What does TLS, SSL and SET mean to your E-commerce business?
May 20, 2015
With the rapid growth in the internet over the past years and, more importantly, the popularity of online shopping, online security is an increasingly vital element of E-commerce.
Specifically, online shoppers need to feel completely confident that their credit card and banking details are secure and can’t be accessed by hackers. SET (Secure Electronic Transaction) was developed to fill this need and to essentially guarantee payment transactions, from the shopper’s desktop to the merchant’s website and on to the banking gateway.
SSL (Secure Socket Layer) on the other hand, was designed to provide secure communications over the internet, not secure financial transactions. As a consequence, SSL encryption is weaker than SET encryption. TLS (Transport Layer Security) is often used interchangeably with SSL, but is actually set to supersede SSL very soon.
What do TLS and SSL protocols mean to your business?
For shoppers and even banking institutions to feel confident that their electronic transactions were safe on the internet, there needed to be a universally accepted protocol used by all consumers and vendors. These safety measures also had to work across different platforms and applications, such as HTTP, Telnet and FTP for example.
So in 1994, Netscape rolled out SSL and within a year this became the most widely accepted way to encrypt data, provide client and vendor authentications and secure the integrity of data transmitted over insecure networks. In other words, SSL is a digital certificate that establishes trust between entities.
SSL tends to be used to secure data in emails, web browsers, internet faxing, instant messaging and VoIP. Since SSL uses a mix of plain text and encrypted text, SSL had become vulnerable to attack and some larger organizations, notably the US Government, have decided not to send sensitive data using SSL protocols.

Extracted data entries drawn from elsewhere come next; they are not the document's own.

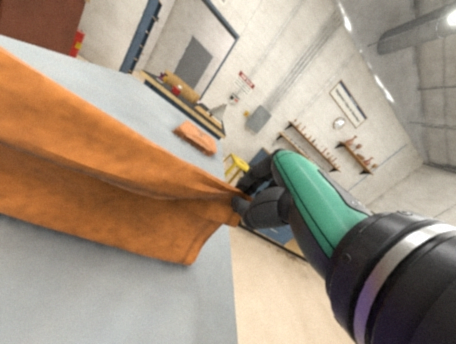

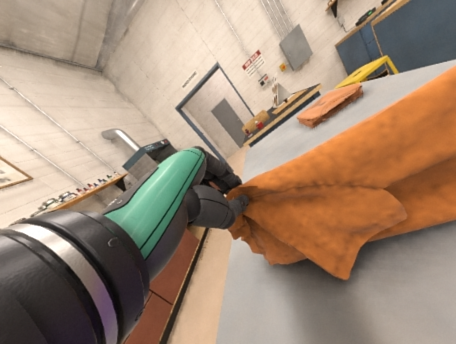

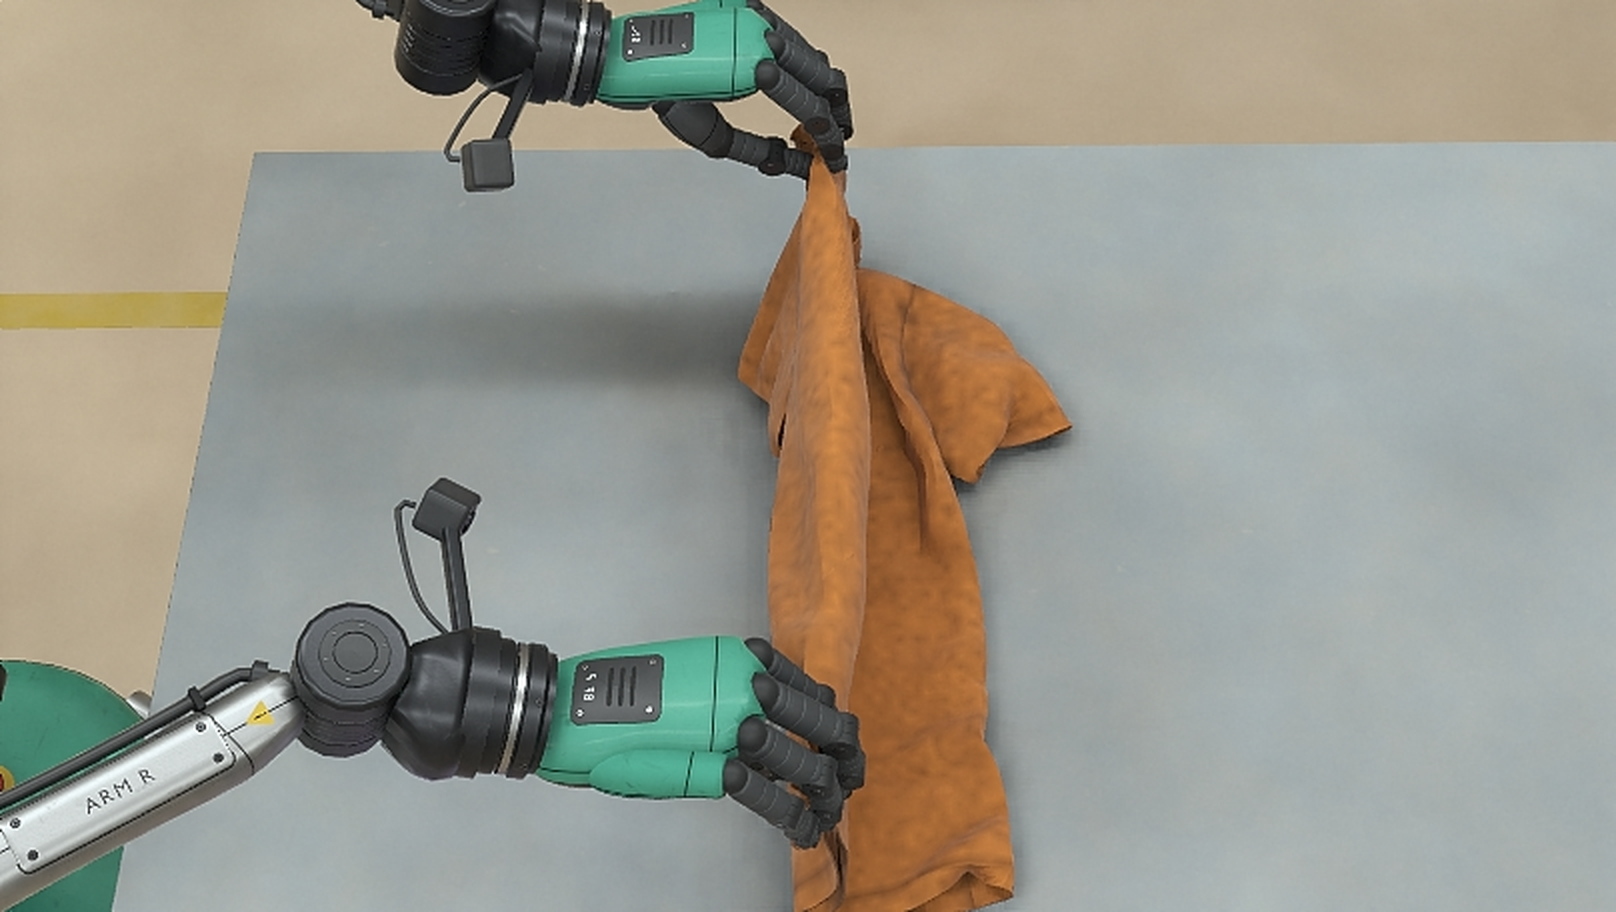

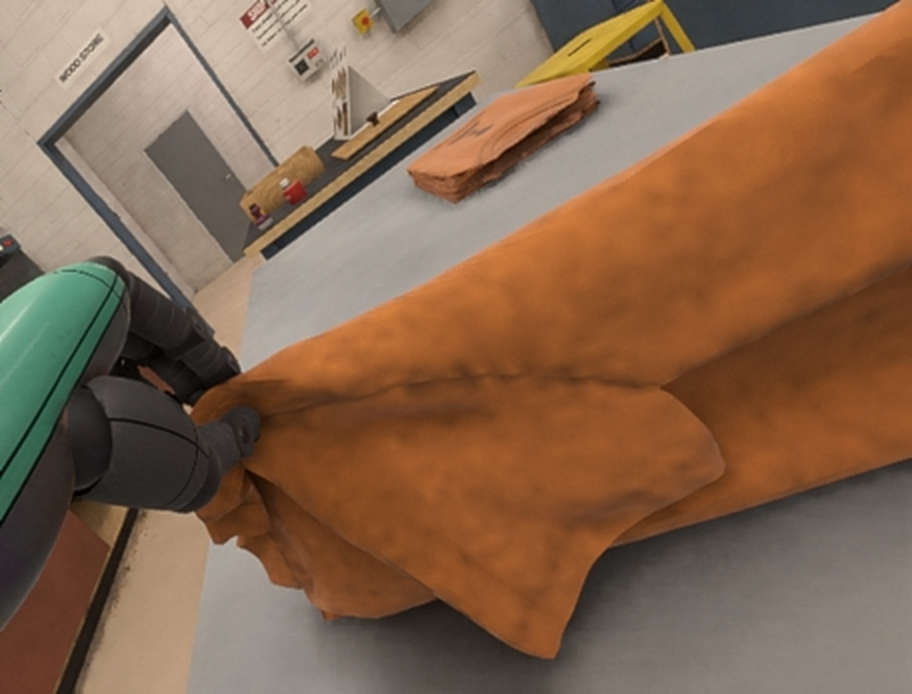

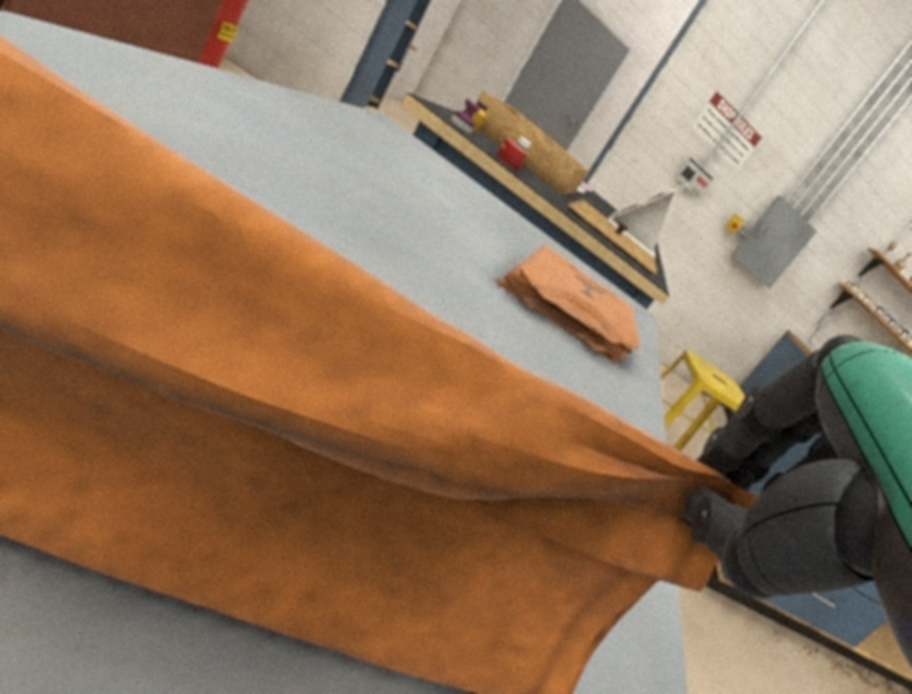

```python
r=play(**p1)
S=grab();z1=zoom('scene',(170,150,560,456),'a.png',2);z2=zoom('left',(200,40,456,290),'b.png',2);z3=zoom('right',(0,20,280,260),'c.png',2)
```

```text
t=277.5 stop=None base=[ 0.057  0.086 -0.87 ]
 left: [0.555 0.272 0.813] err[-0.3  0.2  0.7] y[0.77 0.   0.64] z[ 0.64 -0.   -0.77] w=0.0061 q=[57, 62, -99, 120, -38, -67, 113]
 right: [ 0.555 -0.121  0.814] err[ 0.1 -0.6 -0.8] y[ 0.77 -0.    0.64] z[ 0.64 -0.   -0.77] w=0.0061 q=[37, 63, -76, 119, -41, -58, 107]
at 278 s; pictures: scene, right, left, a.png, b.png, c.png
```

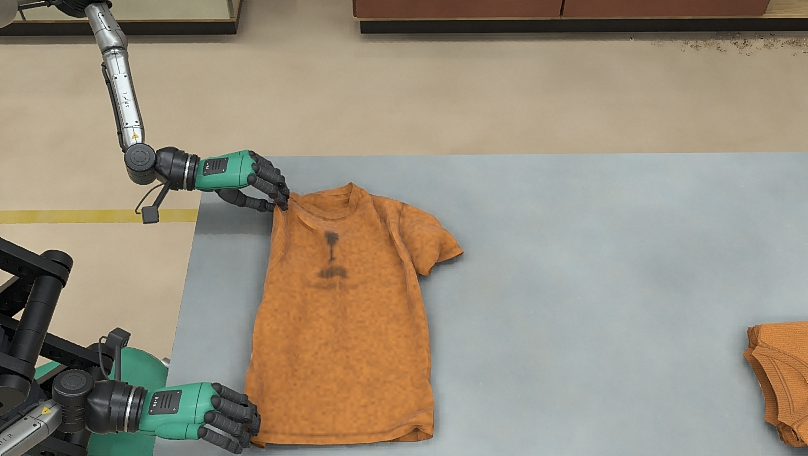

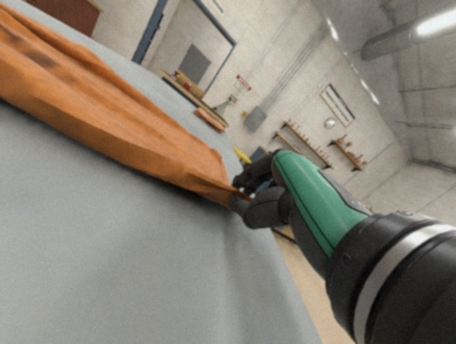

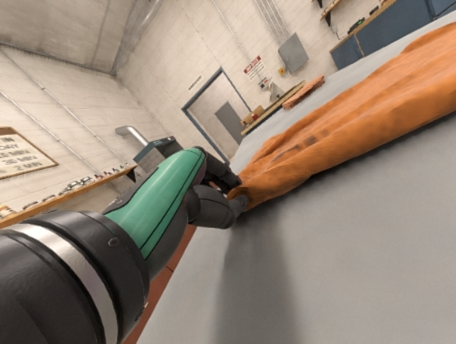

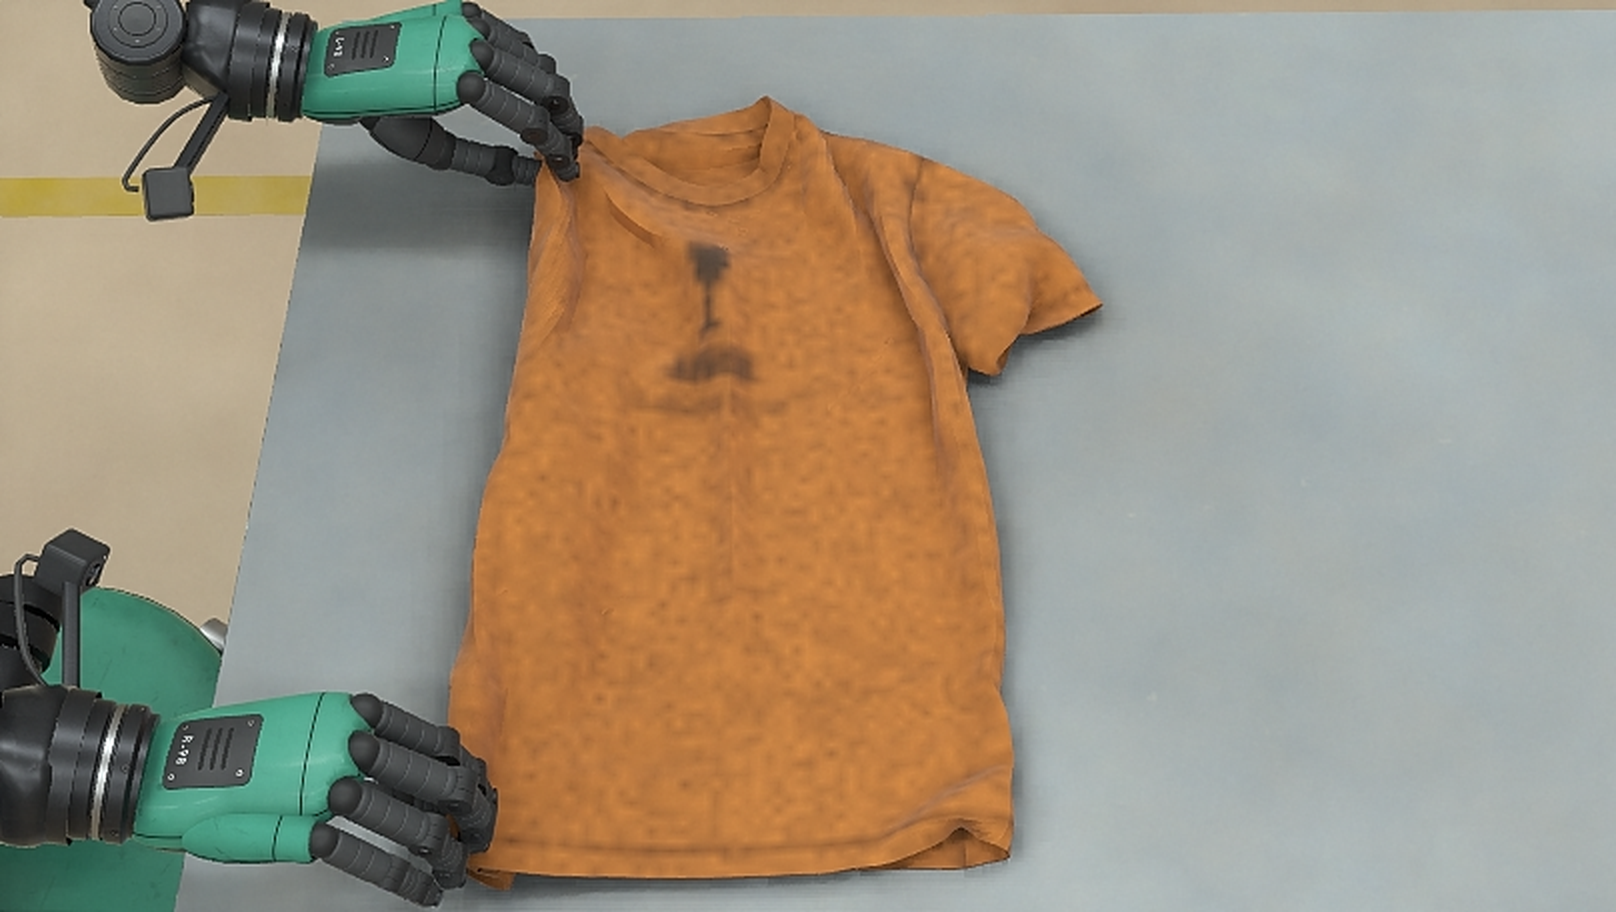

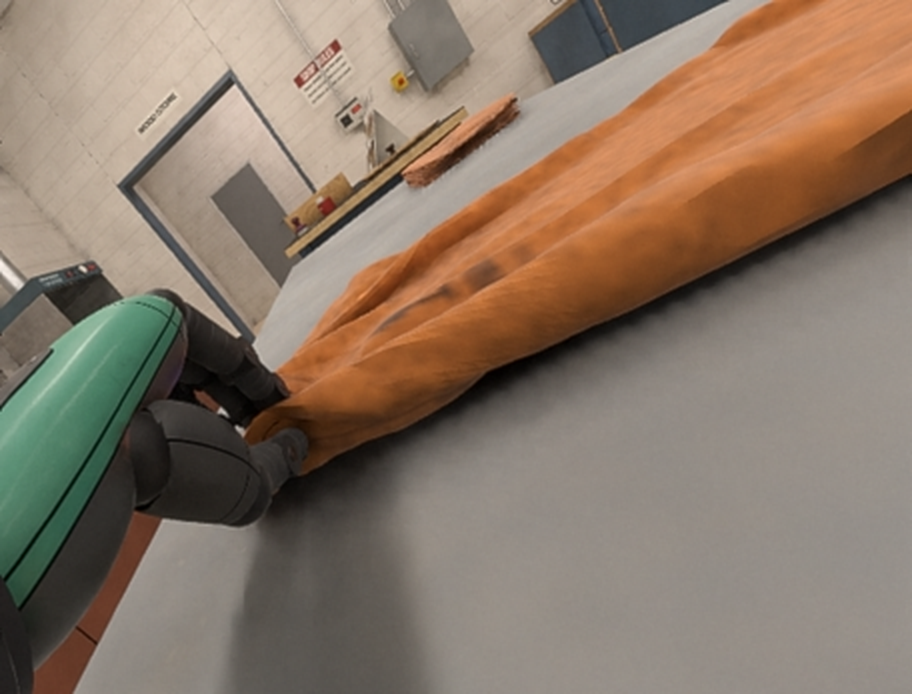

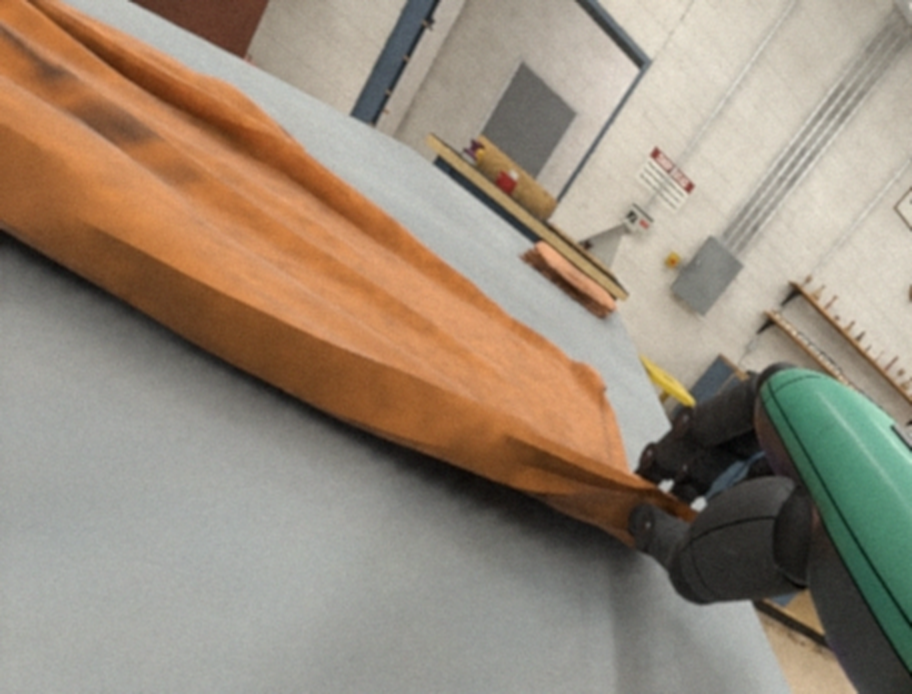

This problem came to a head in 2013 when Google realized there was a very serious problem with the security of SSL 3.0, allowing hackers to access passwords and reveal users’ account information on websites. So any website that uses SSL 3.0 is vulnerable to this type of attack, termed POODLE. Even servers that support SSL 3.0 can be compromised, if they also support TLS.
TLS was designed as the upgraded version of SSL and naturally superseded it. Many websites and servers however, to this day, continue to use SSL or at the very least still support SSL whilst using TLS as well. The problem with supporting both SSL and TLS is that hackers can still gain access to private information by backtracking from TLS to SSL.
As a business owner, what you ideally need to do is to ensure that your website, and the server its hosted on, only supports TLS 1.2 and that SSL support has been disabled. This way you can ensure that all private information between your website and the servers only uses TLS and is therefore safe and secure from hackers. Security protocols such as these are already taken care of when you develop your website with No Code tools, which makes a developers life a lot easier.
What do SET protocols mean to your business?
This brings us to SET and what this means to your business and financial transactions over the internet. SET is meant to secure financial transactions, not just private information. This type of encryption needs to be strong enough to prevent hackers from gaining access to your credit card and banking details, not just your browsing history or emails.
SET was first introduced in 1996 and is backed by both financial institutions and MasterCard International and provides a secure payment gateway for consumers, vendors and financial institutions. In fact, SET protocols ensure maximum security throughout the entire transaction process.
With the increase in online transactions and credit card fraud, as well as the progressive change from using credit cards to debit cards, there has been increased interest in SET. This is because it offers the best way to secure online financial transactions and is fully encrypted.
Online consumers need to feel that their banking details are secure, so this means that if website owners don’t have a secure payments system on their E-commerce website, customers will be far less likely to purchase their goods or services.
In an effort to stay ahead of hackers who make a living stealing sensitive information on the internet, SET encryption will continue to evolve and become more complex. Secure payment gateways for online financial transactions are the way of the future and websites need to keep up to date with this type of security.
The take away message is that if your website accepts any type of private information, such as customers’ contact details, then you need TLS. And if you accept online payments, then you need SET. Without these security protocols, you may lose customers and leave money on the table.